Pell's Equation 41

The continued fraction expansion of $\sqrt{41} = \big[6,\overline{2,2,12}\big]$ has period $3$ , which is odd. Thus the fundamental solution of the equation $p^2 - 41q^2 \; = \; -1$ is derived from the second convergent $\tfrac{32}{5}$ of the continued fraction expansion of $\sqrt{41}$ , so that $p=32$ and $q=5$ . Thus the fundamental solution of the equation $p^2 - 41q^2 \; = \; 1$ comes from the square $(32 + 5\sqrt{41})^2 \,=\, 2049 + 320\sqrt{41}$ , so that $p=2049$ and $q=320$ . Thus $p+q = \boxed{2369}$ .

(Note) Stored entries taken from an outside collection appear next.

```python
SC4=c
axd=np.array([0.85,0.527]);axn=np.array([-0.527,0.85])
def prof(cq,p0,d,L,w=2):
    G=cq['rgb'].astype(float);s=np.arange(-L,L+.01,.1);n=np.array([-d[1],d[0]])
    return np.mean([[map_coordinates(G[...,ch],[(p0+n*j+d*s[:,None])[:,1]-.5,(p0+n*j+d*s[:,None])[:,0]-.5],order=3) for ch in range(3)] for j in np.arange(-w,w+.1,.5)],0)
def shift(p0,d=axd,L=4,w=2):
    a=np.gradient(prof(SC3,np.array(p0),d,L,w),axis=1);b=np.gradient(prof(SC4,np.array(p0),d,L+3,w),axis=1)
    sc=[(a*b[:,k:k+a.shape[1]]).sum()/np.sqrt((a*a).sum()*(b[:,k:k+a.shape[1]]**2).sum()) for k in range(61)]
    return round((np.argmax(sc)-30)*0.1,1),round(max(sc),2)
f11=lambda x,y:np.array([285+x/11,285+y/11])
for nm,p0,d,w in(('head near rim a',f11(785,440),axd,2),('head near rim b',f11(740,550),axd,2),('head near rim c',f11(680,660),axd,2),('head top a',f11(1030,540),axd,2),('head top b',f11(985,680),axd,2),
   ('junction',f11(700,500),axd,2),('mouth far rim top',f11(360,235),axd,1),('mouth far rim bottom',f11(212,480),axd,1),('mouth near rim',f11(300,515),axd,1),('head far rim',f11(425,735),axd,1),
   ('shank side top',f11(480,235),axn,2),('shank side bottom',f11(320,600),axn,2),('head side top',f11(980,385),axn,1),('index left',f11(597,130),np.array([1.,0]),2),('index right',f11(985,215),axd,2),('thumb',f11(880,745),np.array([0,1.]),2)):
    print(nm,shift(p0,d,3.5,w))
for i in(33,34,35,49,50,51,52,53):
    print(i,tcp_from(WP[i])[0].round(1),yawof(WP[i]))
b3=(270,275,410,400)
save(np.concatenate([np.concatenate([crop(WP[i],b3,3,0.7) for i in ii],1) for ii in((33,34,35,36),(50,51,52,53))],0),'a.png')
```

$x^2-41y^2=1 \\ \frac{x^2}{y^2}-41=\frac{1}{y^2} \\ \frac{x^2}{y^2}=41+\frac{1}{y^2}$

As $y^2$ increases exponentially, the value of $\frac{1}{y^2}$ gets negligible. So we can write the equation as

$\frac{x^2}{y^2} \approx 41 \\ \frac{x}{y} \approx \sqrt{41}$

So we just need to check pairs of $x$ and $y$ such that $\frac{x}{y}$ converge to $\sqrt{41}$ .

To make the search easier, continued fraction of the square root can be found. Continued fraction appears to be $[6; \overline{2, 2, 12}]$ . On testing a few partial sums, it can be found that $x = 2049$ and $y = 320$ works.